The rage subsides mere seconds after it came. A feeling of calm descends. A strange sensation that makes her exhale slowly. What it was she has no clue. What caused it is unknown only that it was Howie. She doesn’t know where they are but only that something just happened that was a hundred times more powerful than the feeling last night.

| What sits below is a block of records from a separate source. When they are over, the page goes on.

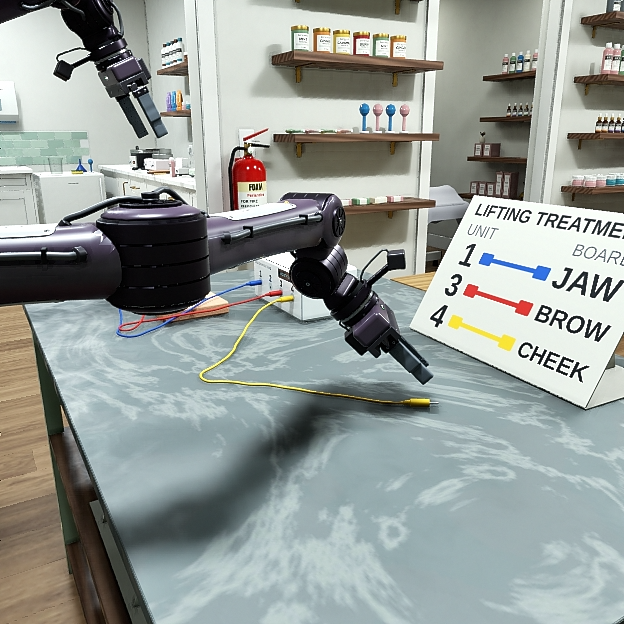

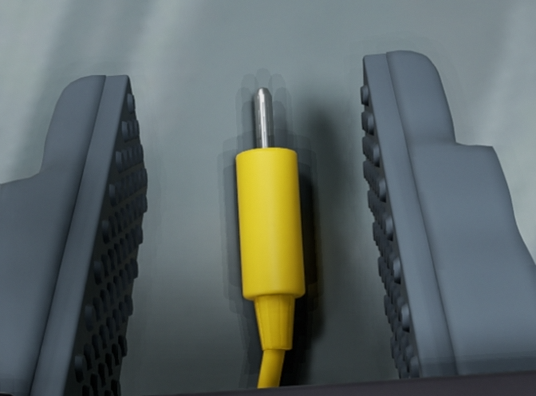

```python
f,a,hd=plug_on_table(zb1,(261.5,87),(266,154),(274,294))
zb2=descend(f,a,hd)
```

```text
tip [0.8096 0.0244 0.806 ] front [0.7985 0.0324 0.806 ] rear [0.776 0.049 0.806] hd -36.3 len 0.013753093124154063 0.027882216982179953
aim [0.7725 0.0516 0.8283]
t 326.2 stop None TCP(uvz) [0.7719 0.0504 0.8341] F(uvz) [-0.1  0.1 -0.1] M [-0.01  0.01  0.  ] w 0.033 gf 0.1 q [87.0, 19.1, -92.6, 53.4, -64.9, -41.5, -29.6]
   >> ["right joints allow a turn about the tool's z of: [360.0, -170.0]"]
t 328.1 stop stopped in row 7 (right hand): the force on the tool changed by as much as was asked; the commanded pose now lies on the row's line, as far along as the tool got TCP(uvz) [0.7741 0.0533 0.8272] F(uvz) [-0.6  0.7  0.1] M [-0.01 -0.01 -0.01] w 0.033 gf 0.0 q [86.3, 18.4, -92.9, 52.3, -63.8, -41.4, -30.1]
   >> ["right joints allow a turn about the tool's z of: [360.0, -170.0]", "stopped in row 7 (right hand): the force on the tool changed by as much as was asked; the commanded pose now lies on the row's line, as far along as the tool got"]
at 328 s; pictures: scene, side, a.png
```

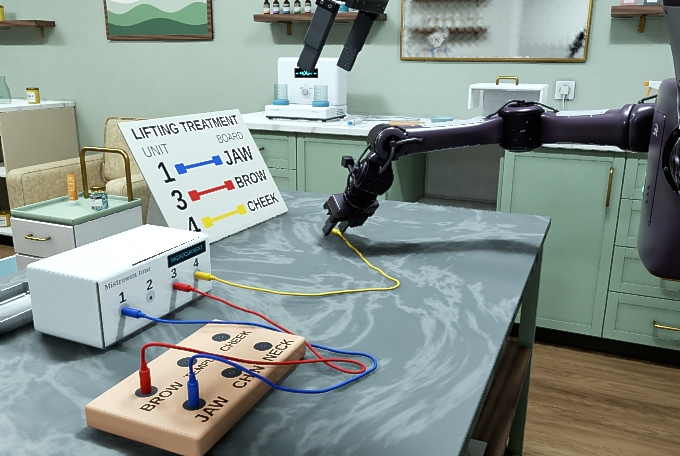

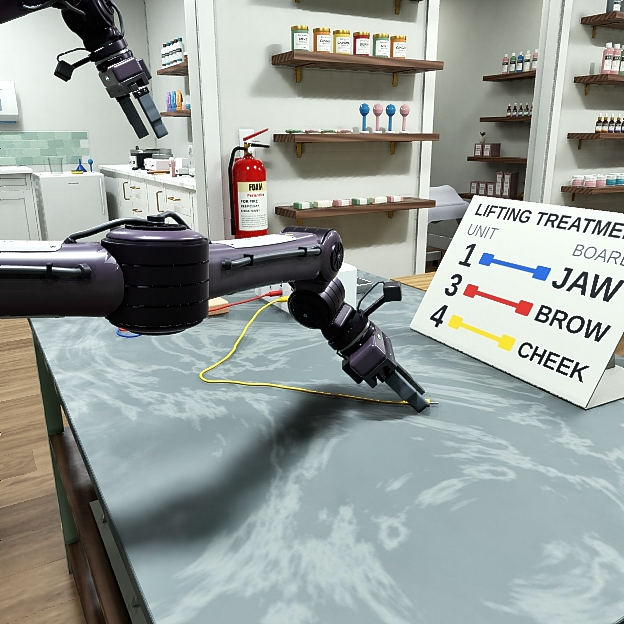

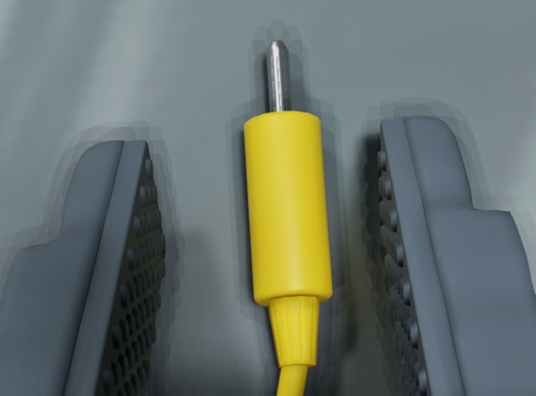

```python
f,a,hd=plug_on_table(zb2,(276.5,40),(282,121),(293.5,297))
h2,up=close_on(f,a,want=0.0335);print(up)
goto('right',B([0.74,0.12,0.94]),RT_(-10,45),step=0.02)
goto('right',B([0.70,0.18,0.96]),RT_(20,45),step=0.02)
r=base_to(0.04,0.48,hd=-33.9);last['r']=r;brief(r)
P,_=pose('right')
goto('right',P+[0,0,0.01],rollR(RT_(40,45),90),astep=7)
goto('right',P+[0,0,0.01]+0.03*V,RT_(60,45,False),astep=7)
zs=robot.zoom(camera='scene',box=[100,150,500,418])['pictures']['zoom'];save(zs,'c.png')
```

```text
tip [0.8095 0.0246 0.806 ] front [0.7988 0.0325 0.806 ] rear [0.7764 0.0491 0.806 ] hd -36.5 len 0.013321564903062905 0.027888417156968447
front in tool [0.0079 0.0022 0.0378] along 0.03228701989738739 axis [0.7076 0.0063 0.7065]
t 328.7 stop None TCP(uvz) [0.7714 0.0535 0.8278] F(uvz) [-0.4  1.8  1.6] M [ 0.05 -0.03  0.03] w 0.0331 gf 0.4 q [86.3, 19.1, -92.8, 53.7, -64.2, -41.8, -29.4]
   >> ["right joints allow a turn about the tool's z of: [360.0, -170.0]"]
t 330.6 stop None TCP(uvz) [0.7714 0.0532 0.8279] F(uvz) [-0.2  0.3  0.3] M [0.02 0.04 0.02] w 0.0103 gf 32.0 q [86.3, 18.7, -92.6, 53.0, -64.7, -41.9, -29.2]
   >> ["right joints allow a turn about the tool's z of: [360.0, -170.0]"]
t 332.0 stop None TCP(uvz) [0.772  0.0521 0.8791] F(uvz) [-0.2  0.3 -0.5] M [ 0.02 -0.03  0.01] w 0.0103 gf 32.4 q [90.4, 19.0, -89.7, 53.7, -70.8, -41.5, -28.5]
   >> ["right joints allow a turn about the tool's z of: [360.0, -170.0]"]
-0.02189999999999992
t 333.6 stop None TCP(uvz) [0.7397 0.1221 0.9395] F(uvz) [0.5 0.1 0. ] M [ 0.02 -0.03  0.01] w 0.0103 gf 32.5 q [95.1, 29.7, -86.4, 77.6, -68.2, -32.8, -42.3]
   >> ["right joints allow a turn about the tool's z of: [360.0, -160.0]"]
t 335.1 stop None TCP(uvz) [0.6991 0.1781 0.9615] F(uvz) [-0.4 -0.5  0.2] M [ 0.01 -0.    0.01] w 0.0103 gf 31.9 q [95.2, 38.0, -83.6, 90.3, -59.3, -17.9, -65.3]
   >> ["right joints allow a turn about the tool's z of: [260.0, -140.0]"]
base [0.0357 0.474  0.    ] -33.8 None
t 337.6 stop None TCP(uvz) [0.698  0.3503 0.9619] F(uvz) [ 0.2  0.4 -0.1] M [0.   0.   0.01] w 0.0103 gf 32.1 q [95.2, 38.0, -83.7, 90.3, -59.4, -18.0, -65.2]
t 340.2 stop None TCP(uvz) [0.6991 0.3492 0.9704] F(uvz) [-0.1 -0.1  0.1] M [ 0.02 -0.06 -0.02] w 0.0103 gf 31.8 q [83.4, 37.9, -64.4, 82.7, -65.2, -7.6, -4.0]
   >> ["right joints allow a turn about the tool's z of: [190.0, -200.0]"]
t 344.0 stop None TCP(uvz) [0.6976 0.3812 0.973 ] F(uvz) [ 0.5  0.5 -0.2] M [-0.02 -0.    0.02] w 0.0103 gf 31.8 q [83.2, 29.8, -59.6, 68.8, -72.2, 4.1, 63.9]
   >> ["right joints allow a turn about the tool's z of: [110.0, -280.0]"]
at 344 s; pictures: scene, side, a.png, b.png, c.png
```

As she stares so her eyes gain focus to see the heat haze shimmering over the road at the far end. The sea on the left, glittering and inviting. On the right the remains of the houses already flattened and the plant machines working away to bulldoze everything else. The tarmac stretches off to disappear in the distance beyond the high hedges. The heat is intense. The humidity is staggering. She goes to turn and head back to the van but stops and stares at the road. Someone there? Looks like someone running down the road towards them. That in itself causes no surprise. People are turning up all the time now and most of them tend to speed up once the fort is in sight, almost as though they have rush before it closes or gets full. Another one comes into view. Then another. Then more. Hundreds. Thick lines that suddenly fill the view at the far end of the road and even from this distance she can see the uniform motion of people running together.